This is why when Scripture tells us that one day, there will be a multitude that no one can count from every nation, people, tribe, and language, that will bow around the throne and sing His praises. This is why we go with confidence to every single people group represented in these scrolls. We go with confidence to every single one of those people groups, because we know that when you go and preach the gospel to the nations, there will be people who will respond. There will be people who will come to faith in Christ.
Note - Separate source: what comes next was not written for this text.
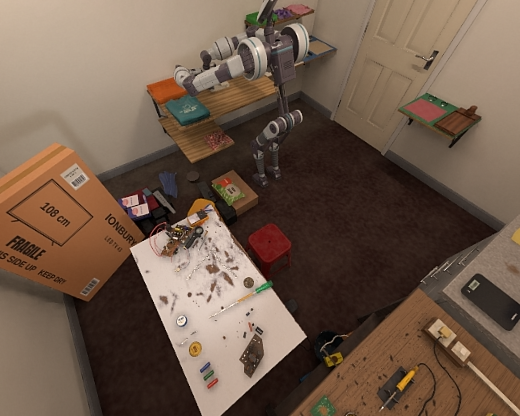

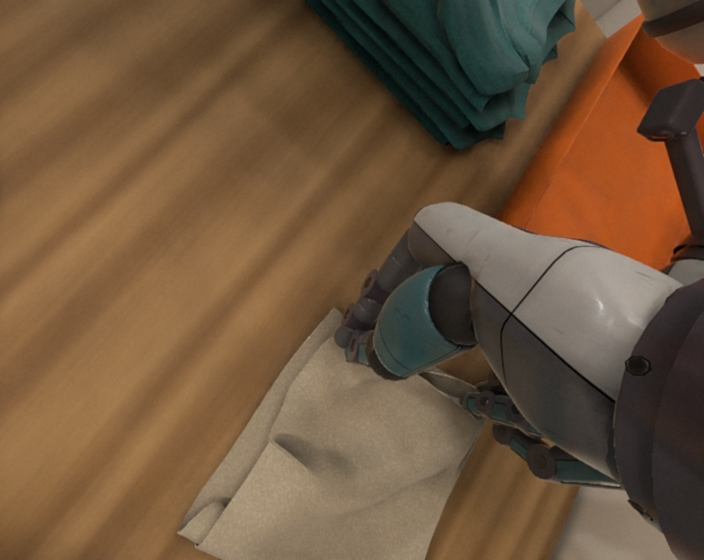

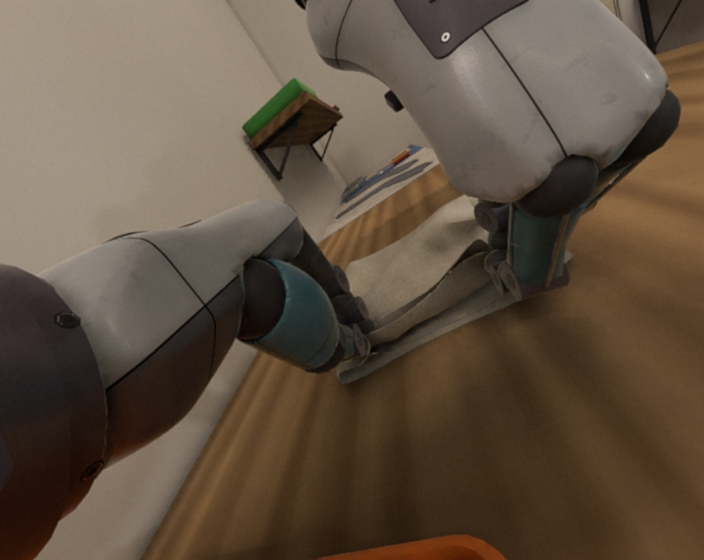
We know this, and so we go with great confidence.

As soon as the doctrine of the sovereignty of God is undercutting evangelism, we have missed the point of God’s sovereignty. We have missed the point altogether. It does not undercut evangelism, or mission. It motivates evangelism, and mission.

I love what Charles Simeon said, as we conclude the compatibility of God’s sovereignty and man’s responsibility. Charles Simeon, a great pastor a long time ago. He basically said, “The truth is not in the middle, not in one extreme, but in both extremes.” In other words, if you take God’s sovereignty and man’s responsibility, the goal is not trying to find the best middle ground. The goal is to go to this extreme and that extreme. God is completely sovereign; man is completely responsible. Go in both extremes.
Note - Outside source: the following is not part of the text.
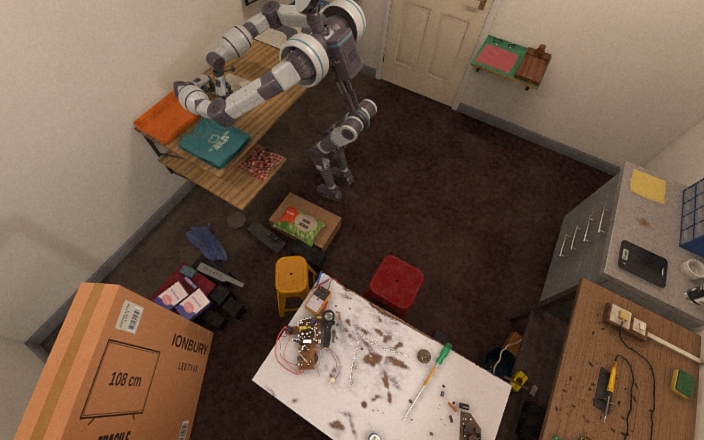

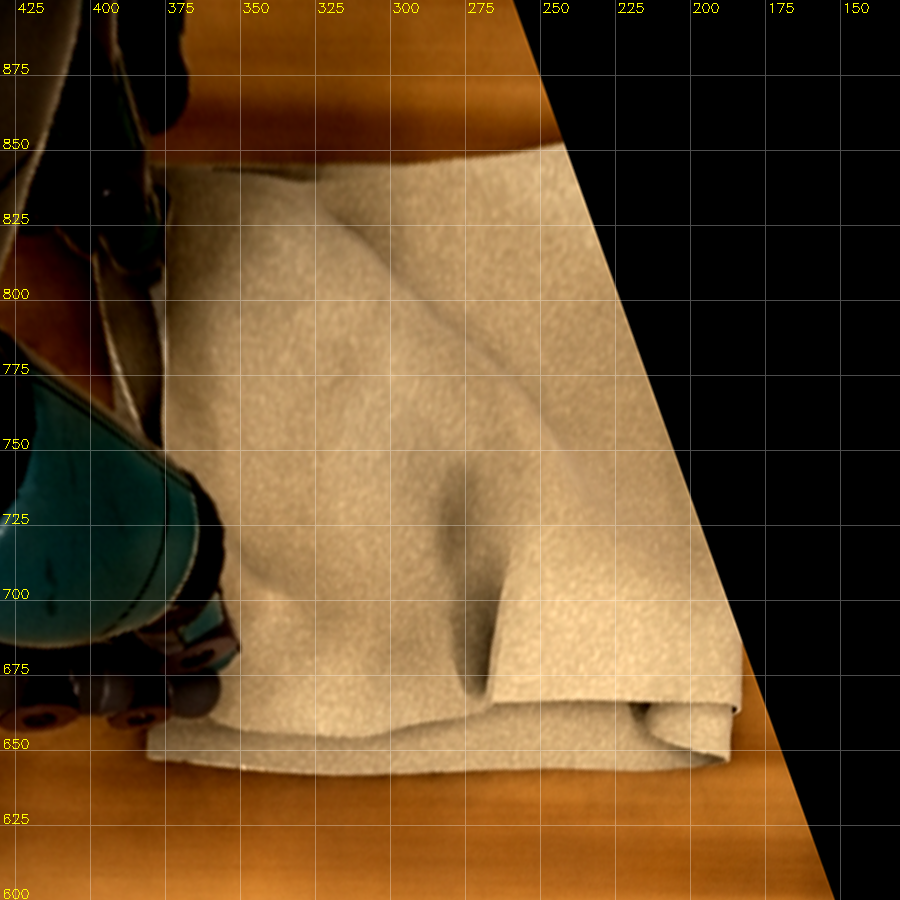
All of that leads to—the plan of God is beneficial. In other words, the plan of God is good. And we’re going to talk more about that, so just hold onto it for when we talk about God and evil.

Practical Implications of God’s Sovereign Will

How shall we live in light of the revealed will of God? We have to realize that God ordains in His sovereignty both the end, and the means—everything together. That means, when it comes to the revealed will of God—what God says to us in His Word; declares for us to do. We need to pray for the accomplishment of His revealed will. We need to pray for His Word to be accomplished. “Thy will be done.” What does that mean? Does that mean to say, “Well do whatever you were planning on doing”? No. It is saying, “God, we see this in your Word—your glory is going to be known in the nations—show your glory to the nations!”

Another one of the dangers is us thinking, “Well, whatever is going to happen is just going to happen. I don’t need to pray. God’s going to do it.” No! That’s not what Scripture is ever teaching! Scripture says, “You pray! Because it is the means by which God is working in the world!” So pray, and you will be involved in what God’s doing in nations all over the world. You pray, and be involved in what the God of the universe is doing. You are the means by which He is going to be opening blind eyes to see. He will do this because you’re praying and interceding for them. So pray.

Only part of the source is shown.